Alabama 811 | Know What's Below.

Blizzard of 1993 Official Obs

| March 13, 2008 @ 3:31 am | 8 Replies

I was a freshman at Samford University, and a volunteer at the National Weather Service office in Birmingham (then at 11 West Oxmoor Road) in March 1993. I printed out from AFOS (the old 1970’s computers we were still using at the time) the official observations from the Birmingham airport (text printed below). They are in the old SAO format. I didn’t stick it out at the office that weekend, I was without power at my Granny’s house in Tarrant. I printed these on the following Monday.

blizzard-obs.PNG

Decoding a few things. The order is BHM SA, time (UTC), sky condition, visibility, weather, altimeter, temperature, dewpoint, wind, sea level pressure, and comments.
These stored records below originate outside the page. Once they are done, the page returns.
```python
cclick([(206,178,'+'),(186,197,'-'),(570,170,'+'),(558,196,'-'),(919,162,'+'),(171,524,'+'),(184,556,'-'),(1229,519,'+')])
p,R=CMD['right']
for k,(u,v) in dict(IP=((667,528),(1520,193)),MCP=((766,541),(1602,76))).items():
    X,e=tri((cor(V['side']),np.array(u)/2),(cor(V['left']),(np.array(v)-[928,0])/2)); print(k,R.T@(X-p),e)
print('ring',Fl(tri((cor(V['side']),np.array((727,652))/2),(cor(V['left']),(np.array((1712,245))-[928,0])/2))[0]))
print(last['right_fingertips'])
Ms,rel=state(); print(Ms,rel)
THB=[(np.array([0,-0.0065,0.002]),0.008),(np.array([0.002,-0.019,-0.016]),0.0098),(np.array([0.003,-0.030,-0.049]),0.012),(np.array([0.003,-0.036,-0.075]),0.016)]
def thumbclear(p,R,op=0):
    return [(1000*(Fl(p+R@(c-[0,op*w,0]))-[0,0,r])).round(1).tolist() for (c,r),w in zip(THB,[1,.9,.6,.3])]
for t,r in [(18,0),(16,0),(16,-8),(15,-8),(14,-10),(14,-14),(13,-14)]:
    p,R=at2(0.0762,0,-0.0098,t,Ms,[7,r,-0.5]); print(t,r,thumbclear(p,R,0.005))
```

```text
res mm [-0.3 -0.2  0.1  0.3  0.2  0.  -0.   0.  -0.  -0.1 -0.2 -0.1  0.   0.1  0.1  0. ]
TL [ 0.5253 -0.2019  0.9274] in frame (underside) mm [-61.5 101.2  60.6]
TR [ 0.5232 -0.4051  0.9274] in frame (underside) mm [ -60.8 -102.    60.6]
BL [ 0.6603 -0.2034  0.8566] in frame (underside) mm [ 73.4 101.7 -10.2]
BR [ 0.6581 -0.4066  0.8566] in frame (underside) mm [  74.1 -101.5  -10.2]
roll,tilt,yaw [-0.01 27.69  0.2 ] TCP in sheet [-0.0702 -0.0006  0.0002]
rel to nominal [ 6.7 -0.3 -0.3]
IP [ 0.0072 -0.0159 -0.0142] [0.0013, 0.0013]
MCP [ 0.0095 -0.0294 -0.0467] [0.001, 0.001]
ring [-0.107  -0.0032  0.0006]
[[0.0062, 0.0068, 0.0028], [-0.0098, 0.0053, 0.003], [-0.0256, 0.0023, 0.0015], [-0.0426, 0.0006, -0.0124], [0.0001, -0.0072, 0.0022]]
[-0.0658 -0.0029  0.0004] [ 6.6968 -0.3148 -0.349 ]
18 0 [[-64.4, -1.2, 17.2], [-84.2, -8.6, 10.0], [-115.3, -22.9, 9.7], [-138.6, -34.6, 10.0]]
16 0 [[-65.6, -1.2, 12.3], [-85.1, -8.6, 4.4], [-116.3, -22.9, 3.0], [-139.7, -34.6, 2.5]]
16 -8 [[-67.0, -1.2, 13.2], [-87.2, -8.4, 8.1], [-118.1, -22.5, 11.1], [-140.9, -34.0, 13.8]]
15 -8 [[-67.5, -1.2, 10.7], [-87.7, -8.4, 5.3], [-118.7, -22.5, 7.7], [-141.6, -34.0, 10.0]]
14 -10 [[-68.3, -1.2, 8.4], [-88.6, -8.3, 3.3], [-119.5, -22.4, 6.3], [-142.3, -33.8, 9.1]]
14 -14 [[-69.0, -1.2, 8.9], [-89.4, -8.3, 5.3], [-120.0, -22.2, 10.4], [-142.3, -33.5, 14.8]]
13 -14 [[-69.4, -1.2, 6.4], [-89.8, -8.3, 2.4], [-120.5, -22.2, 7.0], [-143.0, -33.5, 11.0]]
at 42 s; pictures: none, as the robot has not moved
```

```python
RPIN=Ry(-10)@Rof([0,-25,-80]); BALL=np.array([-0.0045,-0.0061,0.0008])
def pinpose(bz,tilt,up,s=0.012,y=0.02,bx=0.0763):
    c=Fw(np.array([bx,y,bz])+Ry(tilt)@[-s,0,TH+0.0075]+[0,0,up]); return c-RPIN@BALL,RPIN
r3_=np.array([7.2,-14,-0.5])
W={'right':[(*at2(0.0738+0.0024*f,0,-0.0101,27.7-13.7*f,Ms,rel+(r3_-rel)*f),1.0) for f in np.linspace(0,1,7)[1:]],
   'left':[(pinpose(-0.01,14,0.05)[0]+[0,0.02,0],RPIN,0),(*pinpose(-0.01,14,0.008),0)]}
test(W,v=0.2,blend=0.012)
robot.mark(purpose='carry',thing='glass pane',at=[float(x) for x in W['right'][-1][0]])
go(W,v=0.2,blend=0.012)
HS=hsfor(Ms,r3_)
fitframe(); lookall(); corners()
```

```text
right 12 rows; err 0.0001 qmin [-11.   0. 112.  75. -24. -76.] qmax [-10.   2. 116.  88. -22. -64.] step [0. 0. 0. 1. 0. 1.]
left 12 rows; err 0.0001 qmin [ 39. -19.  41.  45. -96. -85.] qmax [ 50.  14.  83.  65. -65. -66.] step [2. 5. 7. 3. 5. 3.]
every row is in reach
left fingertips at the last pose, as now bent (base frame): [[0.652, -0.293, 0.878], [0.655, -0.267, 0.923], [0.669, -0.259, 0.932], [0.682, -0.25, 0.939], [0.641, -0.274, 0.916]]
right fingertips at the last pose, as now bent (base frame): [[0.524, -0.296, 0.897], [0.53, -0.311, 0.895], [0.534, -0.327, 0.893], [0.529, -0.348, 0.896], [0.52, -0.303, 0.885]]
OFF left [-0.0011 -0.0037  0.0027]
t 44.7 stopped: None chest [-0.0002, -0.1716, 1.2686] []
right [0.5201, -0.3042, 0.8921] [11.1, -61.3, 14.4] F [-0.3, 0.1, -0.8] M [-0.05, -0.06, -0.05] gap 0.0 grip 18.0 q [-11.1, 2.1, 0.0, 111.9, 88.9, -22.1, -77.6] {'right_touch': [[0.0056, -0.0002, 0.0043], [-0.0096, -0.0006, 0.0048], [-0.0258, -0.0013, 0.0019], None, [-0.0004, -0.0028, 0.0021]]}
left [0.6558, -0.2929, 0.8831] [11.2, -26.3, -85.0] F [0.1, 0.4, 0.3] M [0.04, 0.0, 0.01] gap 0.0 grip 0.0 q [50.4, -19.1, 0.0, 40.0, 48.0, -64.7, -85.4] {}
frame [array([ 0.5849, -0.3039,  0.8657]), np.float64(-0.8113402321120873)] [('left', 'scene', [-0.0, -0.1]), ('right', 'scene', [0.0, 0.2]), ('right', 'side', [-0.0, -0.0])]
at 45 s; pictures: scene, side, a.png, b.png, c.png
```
A sky condition of W3 X meant the sky was obscured, and vertical visibility was 300 feet.

Visibilities are given in miles. No spaces are used in the fractions.

Wind is given by direction (first 2 digits, 35 means from 350 degrees, or north), then speed and gust in knots.

LTGICCG means lightning in cloud and cloud to ground.

SNOINCR means snow increasing rapidly. Numbers are accumulation in past hour, past 6 hours, and past 12 hours, maybe?

PRESFR means pressure falling rapidly.

904XX means XX inches of snow are on the ground.

R05VR numbers mean something about runway visual range.